The Shaw memorial was undertaken in 1884. The second of this historic series, Saint-Gaudens expected to complete it within a comparatively short time; but it was not until 1897 that the memorial was unveiled in Boston. Robert Gould Shaw was a young Bostonian who was killed in action while leading his regiment, the Fifty-fourth Massachusetts—a regiment of colored men led by white officers. The memorial is in the form of a large bas-relief. Although unfortunately placed, it is one of Saint-Gaudens’s most highly considered works. Across the relief the colored troops march to the drum beat; there is the rhythm of a passing regiment and a martial animation, but over all is a sense of melancholy; in the faces of the soldiers, the tense look of anticipation of the impending battle. Occupying the centre of the panel, Shaw rides beside his men, an expression of sadness on his youthful face. Above the scene floats a figure to which the master gave no name, but which his interpreters and pupils have called Fame and Death.

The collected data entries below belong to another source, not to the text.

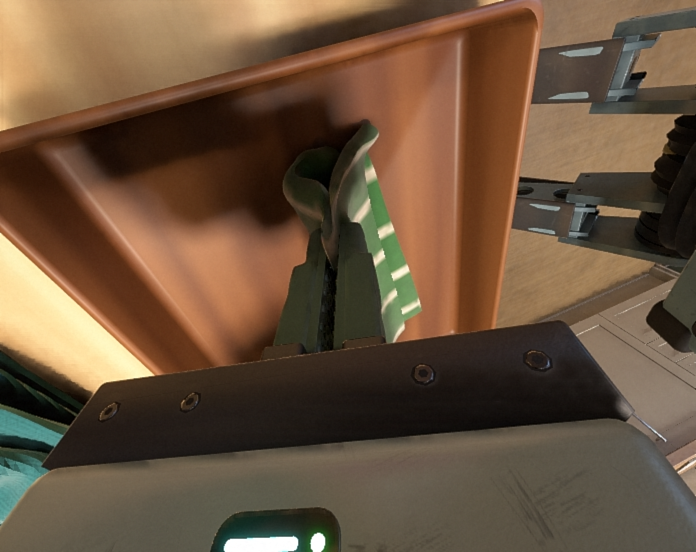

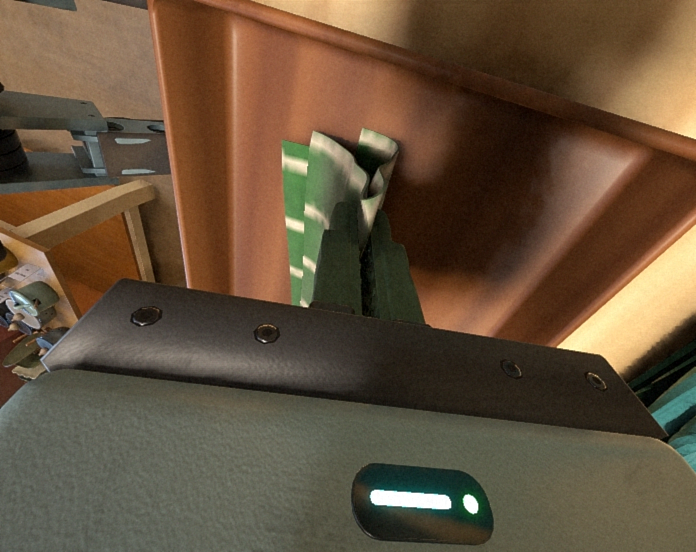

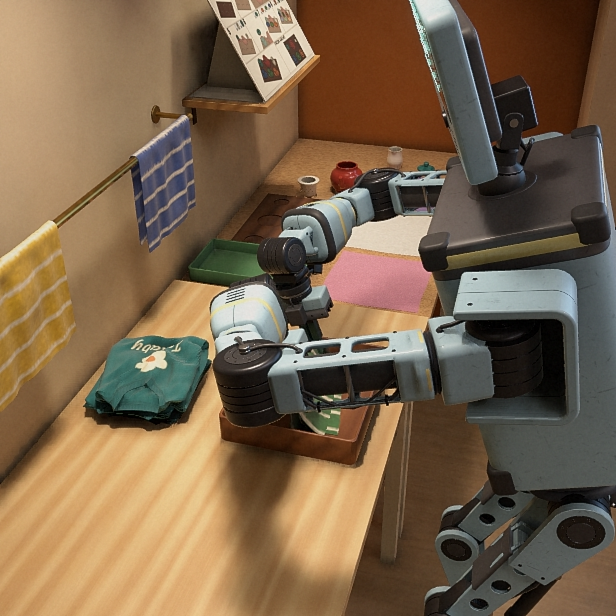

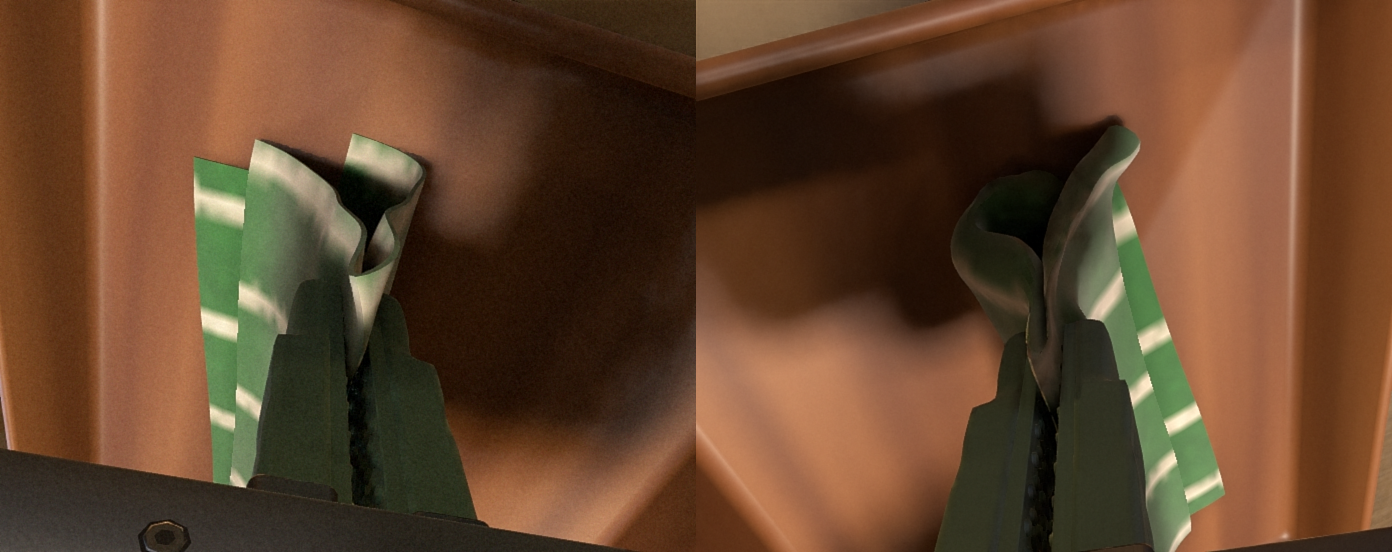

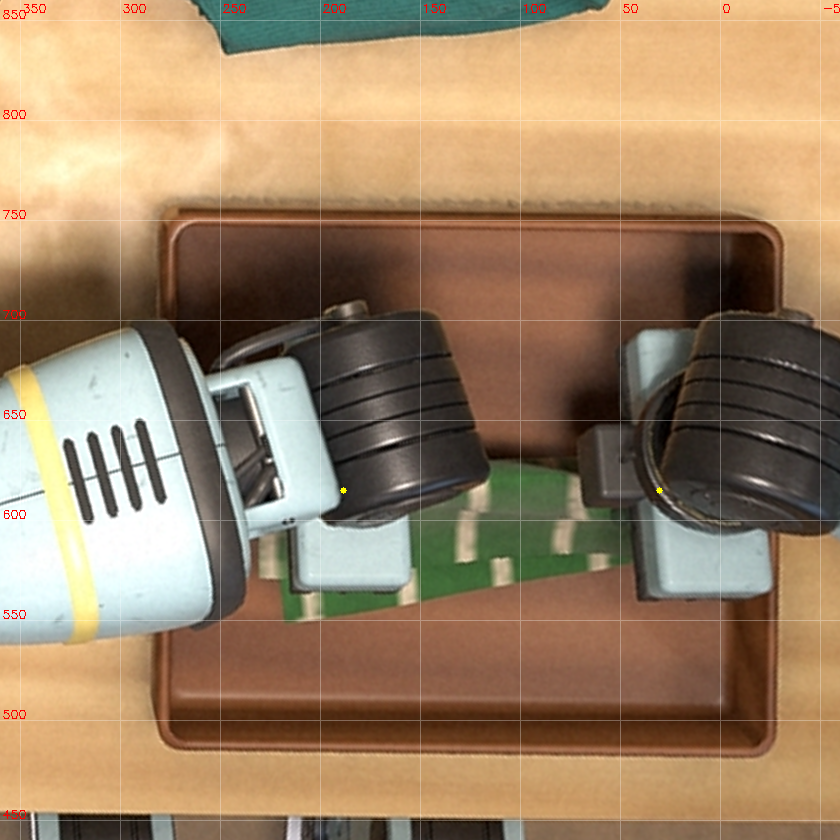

During the early nineties Saint-Gaudens produced two more statues, both of which have been placed in the city of Chicago. In the equestrian monument to General Logan, Saint-Gaudens gave an indication of the greater statue, that of General Sherman, which was soon to follow. In the Logan monument he found a subject susceptible of broad interpretation. The general, mounted on a spirited charger, rides with the air of a conqueror. There is the “smell of the battlefield” in his face. The body seems a living thing, moving flesh and blood are incased in the wind-blown uniform.

But in his statue of Abraham Lincoln, Saint-Gaudens reached the height of his art. Standing before the massive chair from which he seems to have risen, the tall, gaunt, ungainly figure embodies in its attitude and in every hanging fold of the unfitted garments, the spirit of infinite tenderness, melancholy, and strength that characterized the great emancipator. Although the memory of Lincoln will endure as long as men live upon the earth, the Lincoln of Saint-Gaudens will ever recall to coming generations the plaintive sadness of this greatest of Americans.

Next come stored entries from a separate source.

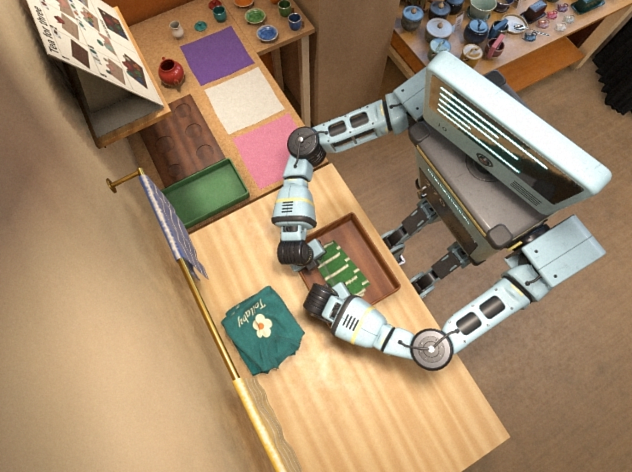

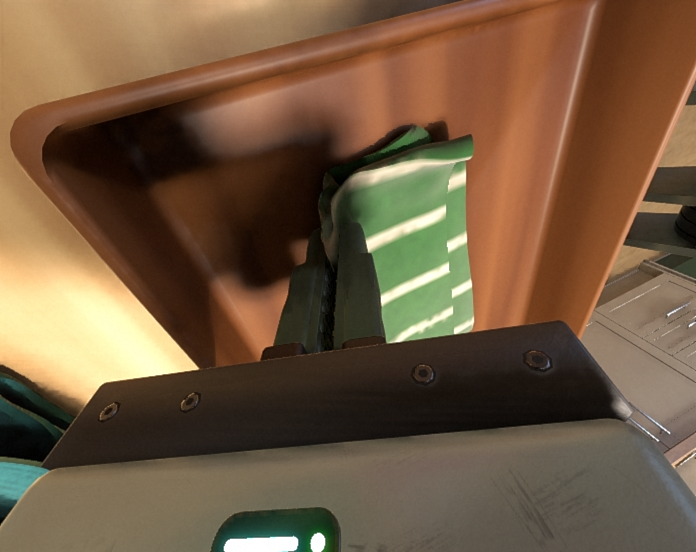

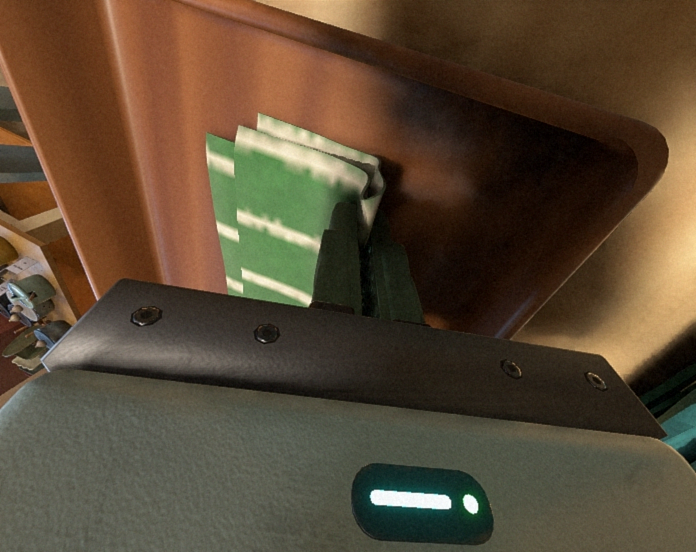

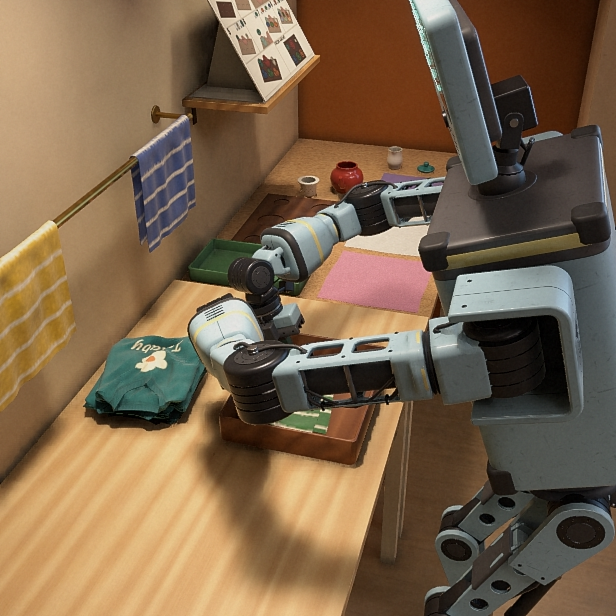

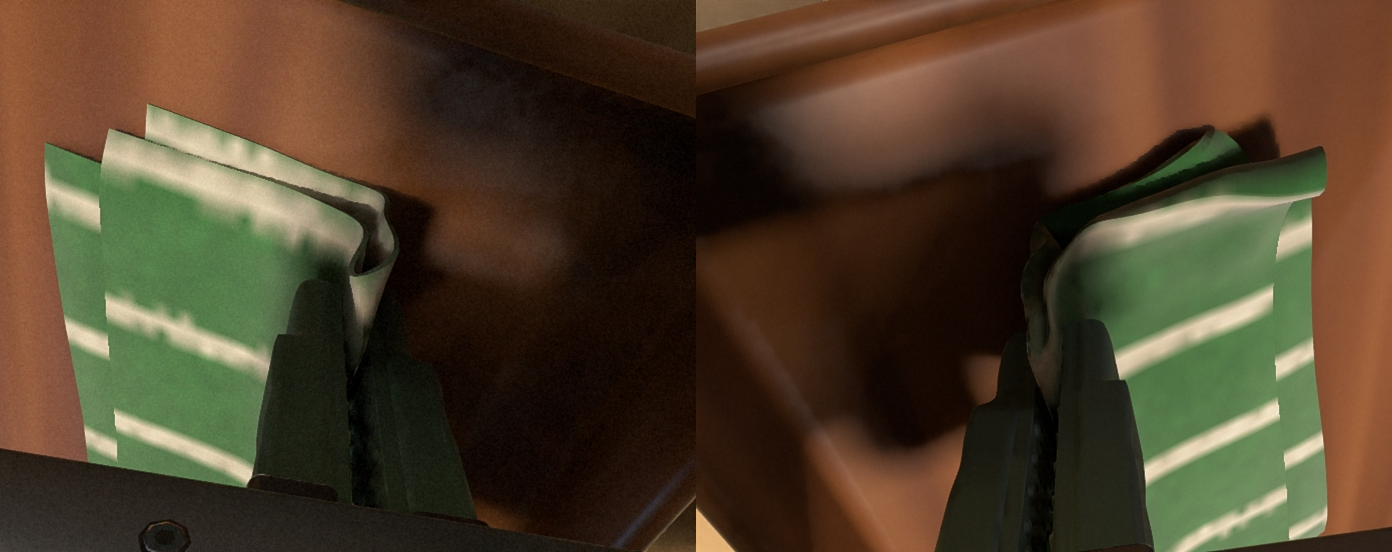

In the year 1887 General William Tecumseh Sherman gave Saint-Gaudens eighteen sittings for a bust. Sherman had served with distinction in the Mexican War in 1846, and in May, 1861, at the outbreak of the Civil War, was appointed colonel of the Thirteenth U.S. Infantry. Rapidly promoted, he took part in many famous campaigns, and in 1864 became commander of the military division of the Mississippi. Assembling in 1864 his three armies, comprising over one hundred thousand men, near Chattanooga, he began an invasion of the State of Georgia, and finally, with 60,000 picked men, made his celebrated “March to the Sea,” from Atlanta to Savannah. The statue of Sherman was begun in 1890, but it was not until 1903 that it was finally erected at the entrance of Central Park in New York City. Led by a symbolic figure of Victory, the general rides forward on his charger. A speaking likeness of Sherman, the statue at the same time seems infused with the spirit of the great struggle, a spirit of invincible determination. It is a monument which may be included among the great equestrian statues of the modern world. “His horse is obviously advancing, and Sherman’s body, tense with nervous energy, is at one with the body beneath him, equally impressive of movement. The winged victory in every fibre quivers with the rhythm of oncoming resistless force.”